Federations such as Canada typically work best when governments stick to their constitutional lanes. Indeed, one of the benefits of being a federalist country is that different levels of government assume responsibility for programs they’re best suited to deliver. For example, it’s logical that the federal government handle national defence, while provincial governments are typically best positioned to understand and address the unique health-care and education needs of their citizens.

But there’s currently a mismatch between the share of taxes the provinces collect and the cost of delivering provincial responsibilities (e.g. health care, education, childcare, and social services). As such, Ottawa uses transfers—including the Canada Health Transfer (CHT)—to financially support the provinces in their areas of responsibility. But these funds come with conditions.

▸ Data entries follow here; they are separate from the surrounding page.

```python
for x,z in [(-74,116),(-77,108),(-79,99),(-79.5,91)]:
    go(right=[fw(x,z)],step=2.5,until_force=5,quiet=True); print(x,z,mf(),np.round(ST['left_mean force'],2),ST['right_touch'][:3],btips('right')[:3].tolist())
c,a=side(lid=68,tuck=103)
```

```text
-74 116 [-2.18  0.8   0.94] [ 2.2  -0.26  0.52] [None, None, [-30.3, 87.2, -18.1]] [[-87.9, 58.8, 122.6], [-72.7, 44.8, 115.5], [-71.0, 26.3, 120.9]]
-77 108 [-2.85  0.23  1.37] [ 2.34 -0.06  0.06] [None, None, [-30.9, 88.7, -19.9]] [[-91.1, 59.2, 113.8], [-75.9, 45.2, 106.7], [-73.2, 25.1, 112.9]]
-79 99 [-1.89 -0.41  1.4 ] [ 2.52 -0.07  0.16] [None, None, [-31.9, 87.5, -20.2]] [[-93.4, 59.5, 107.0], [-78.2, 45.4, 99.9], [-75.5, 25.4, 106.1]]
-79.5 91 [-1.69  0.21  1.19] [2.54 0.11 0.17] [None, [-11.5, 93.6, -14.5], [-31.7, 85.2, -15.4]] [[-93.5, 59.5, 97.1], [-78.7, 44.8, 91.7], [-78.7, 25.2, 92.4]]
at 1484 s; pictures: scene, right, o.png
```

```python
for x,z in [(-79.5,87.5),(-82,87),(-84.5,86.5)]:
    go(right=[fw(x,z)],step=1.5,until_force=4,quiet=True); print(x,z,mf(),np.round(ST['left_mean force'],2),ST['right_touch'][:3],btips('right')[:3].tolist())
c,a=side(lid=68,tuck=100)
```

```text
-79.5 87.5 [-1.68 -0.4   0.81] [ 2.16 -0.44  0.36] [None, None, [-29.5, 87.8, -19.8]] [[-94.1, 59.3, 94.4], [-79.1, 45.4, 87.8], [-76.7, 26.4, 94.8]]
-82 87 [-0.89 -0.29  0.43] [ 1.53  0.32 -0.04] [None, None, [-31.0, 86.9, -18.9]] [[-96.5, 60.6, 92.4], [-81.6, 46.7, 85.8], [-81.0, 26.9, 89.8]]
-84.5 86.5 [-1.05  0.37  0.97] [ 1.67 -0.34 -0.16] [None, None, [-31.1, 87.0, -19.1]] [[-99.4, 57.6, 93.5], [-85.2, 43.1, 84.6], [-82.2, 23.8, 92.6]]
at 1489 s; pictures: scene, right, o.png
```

Consider health care. To receive CHT payments from Ottawa, provinces must abide by the Canada Health Act, which effectively prevents the provinces from experimenting with new ways of delivering and financing health care—including policies that are successful in other universal health-care countries. Given Canada’s health-care system is one of the developed world’s most expensive universal systems, yet Canadians face some of the longest wait times for physicians and worst access to medical technology (e.g. MRIs) and hospital beds, these restrictions limit badly needed innovation and hurt patients.

To give the provinces more flexibility, the Alberta Next Panel suggests the federal government shift tax points (and transfer GST) to the provinces to better align provincial revenues with provincial responsibilities while eliminating “strings” attached to such federal transfers. In other words, Ottawa would transfer a portion of its tax revenues from the federal income tax and federal sales tax to the provincial government so they have funds to experiment with what works best for their citizens, without conditions on how that money can be used.

According to the Alberta Next Panel poll, at least in Alberta, a majority of citizens support this type of provincial autonomy in delivering provincial programs—and again, it’s paid off before.

In the 1990s, amid a fiscal crisis (greater in scale, but not dissimilar to the one Ottawa faces today), the federal government reduced welfare and social assistance transfers to the provinces while simultaneously removing most of the “strings” attached to these dollars. These reforms allowed the provinces to introduce work incentives, for example, which would have previously triggered a reduction in federal transfers. The change to federal transfers sparked a wave of reforms as the provinces experimented with new ways to improve their welfare programs, and ultimately led to significant innovation that reduced welfare dependency from a high of 3.1 million in 1994 to a low of 1.6 million in 2008, while also reducing government spending on social assistance.

The Smith government’s Alberta Next Panel wants the federal government to transfer some of its tax revenues to the provinces and reduce restrictions on provincial program delivery. As Canada’s experience in the 1990s shows, this could spur real innovation that ultimately improves services for Albertans and all Canadians.